Tag: writing (Page 2 of 2)

NaNoWriMo 2014 – Day 2

There is no doubt that I was in a place in my life at that point where my close friends had been encouraging me to reach out to Fran’s family and re-forge the connections that had been there during her life, so that I had a place for both my grief and my happier memories about her, but I had been hiding up here in Norfolk, nodding when people said such things and steadfastly not doing anything about it once they had gone home or hung up the phone. As Andrea spoke I could feel myself wanting to know her, not in any kind of yearning way, and certainly not as a surrogate for my dead wife, but simply as a way of making the connection I still felt to her somehow more real and present, rather than allowing it to continue to languish in the dark, ignored and denied.
“I’m glad you came; sorry Jareth gave you a hard time.”

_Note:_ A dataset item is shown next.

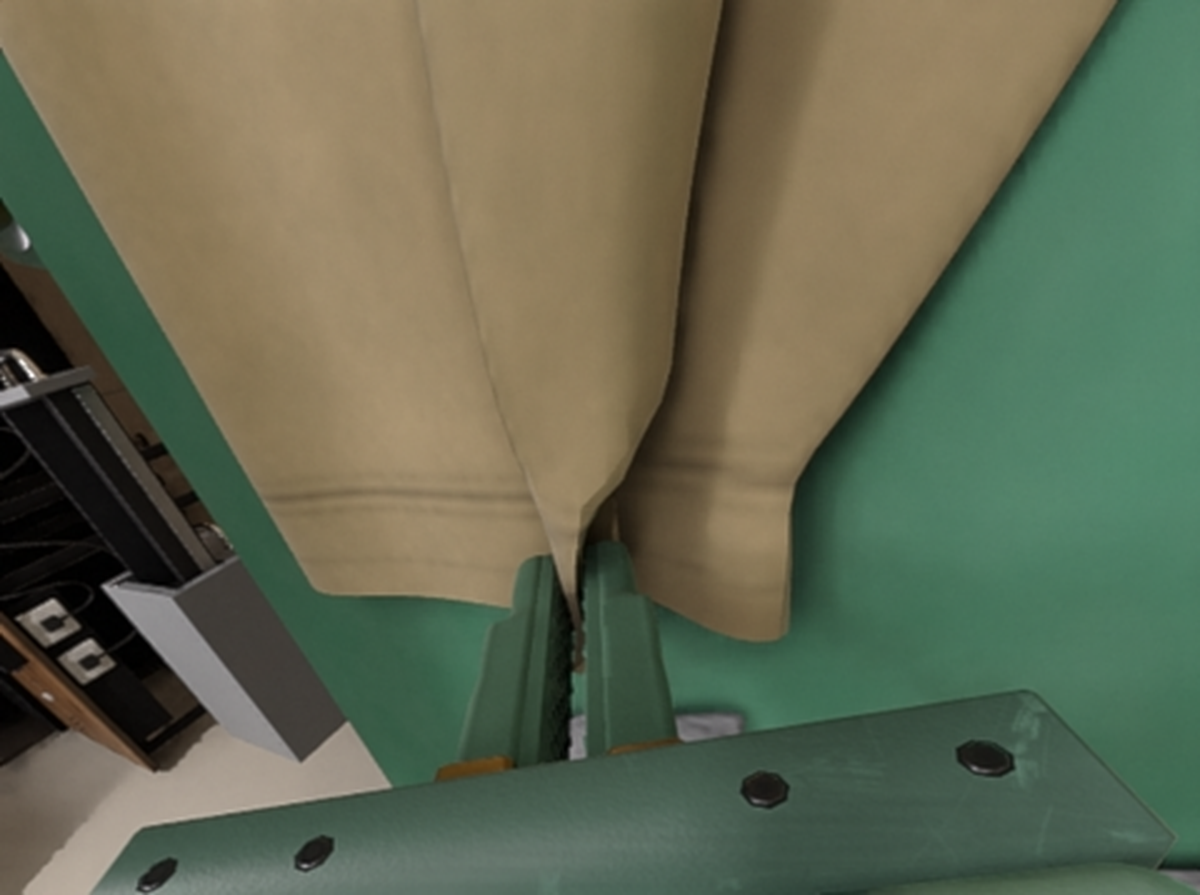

She laughed, and suddenly I was looking at a younger version of my dead wife, and despite my expectation that if Andrea reminded me of her I would be plunged into an ice-cold lake of pain, the pain did not come. Instead I felt an immediate wave of affection for her;
“Do you have somewhere to stay? I mean I don’t want to be inappropriate or anything, but I have a spare room and I don’t imagine that we are going to feel as though spending one afternoon in a coffee shop is enough time.”
She smiled and nodded before answering;
“I have a room at the hotel on the promenade, what’s it called? The Cliftonville, that’s it, but I could only afford one night. I suppose I didn’t really think that far ahead, I just took a guess based on your Twitter feed that you were here and then made for this place.”

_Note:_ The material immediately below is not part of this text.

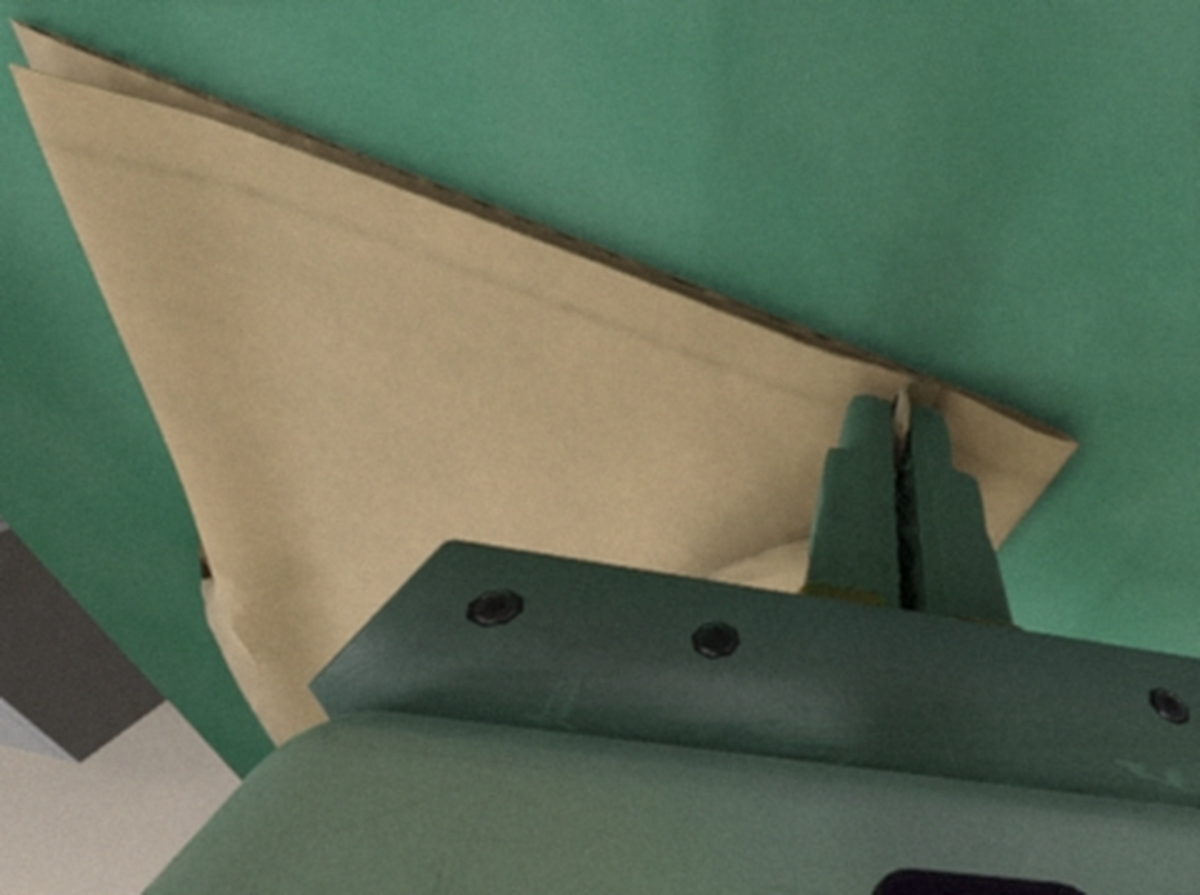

“Well, if nothing else you are turning out to be a pretty good detective, I’ll give you that! The Cliftonville is lovely, but I’m not surprised you could only afford one night, it’s the priciest place in town. Will you let me settle your bill and we’ll move you into my spare room for a few days?”

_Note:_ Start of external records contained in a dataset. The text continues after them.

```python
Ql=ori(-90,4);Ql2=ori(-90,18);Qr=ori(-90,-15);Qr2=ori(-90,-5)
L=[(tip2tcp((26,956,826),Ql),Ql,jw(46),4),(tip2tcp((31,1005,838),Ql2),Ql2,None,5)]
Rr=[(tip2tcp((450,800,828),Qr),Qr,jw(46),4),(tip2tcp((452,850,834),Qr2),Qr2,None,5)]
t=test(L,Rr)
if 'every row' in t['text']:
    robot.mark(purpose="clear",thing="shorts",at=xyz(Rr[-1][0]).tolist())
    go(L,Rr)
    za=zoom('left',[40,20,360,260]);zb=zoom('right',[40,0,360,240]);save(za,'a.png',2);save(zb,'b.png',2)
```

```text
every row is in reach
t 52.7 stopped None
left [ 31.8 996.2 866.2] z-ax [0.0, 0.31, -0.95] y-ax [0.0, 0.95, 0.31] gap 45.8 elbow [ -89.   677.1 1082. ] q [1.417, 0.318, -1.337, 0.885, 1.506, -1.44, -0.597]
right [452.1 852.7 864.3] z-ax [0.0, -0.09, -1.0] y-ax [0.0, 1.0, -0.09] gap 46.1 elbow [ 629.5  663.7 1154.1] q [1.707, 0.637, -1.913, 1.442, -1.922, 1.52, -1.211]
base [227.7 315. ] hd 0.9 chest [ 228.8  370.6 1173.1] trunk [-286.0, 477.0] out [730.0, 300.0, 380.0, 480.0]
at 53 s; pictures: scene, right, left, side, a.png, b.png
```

“That would be great, but I don’t want to get in the way of your writing or anything and I can pay my own bill, I mean I didn’t come to find you for that, yeah?”
I took a breath, and studied her face, keen to divine whether or not I had offended her, but it seemed to me that she was simply making it clear that she was not gold digging and that pleased me no end.
“We can argue about the money later, if you like you can take me out to dinner or something, but you came to find me, to connect with some kind of family and now you’re here I think that you deserve the same level of hospitality as I would offer anyone in my family, heck even most of the people I call friends. If not, then what’s the point of being a slightly successful author?”
She laughed boisterously at the last part of that, which did my ego no end of good and then relaxed completely into her sofa, no longer worried that she was going to have to pitch me any more. She picked up her Latté and wrapped both her hands around it to warm them, taking sips and allowing herself to look around the place and take it all in. After a few moments she spoke again;
“So is it true, do you write here all the time now?”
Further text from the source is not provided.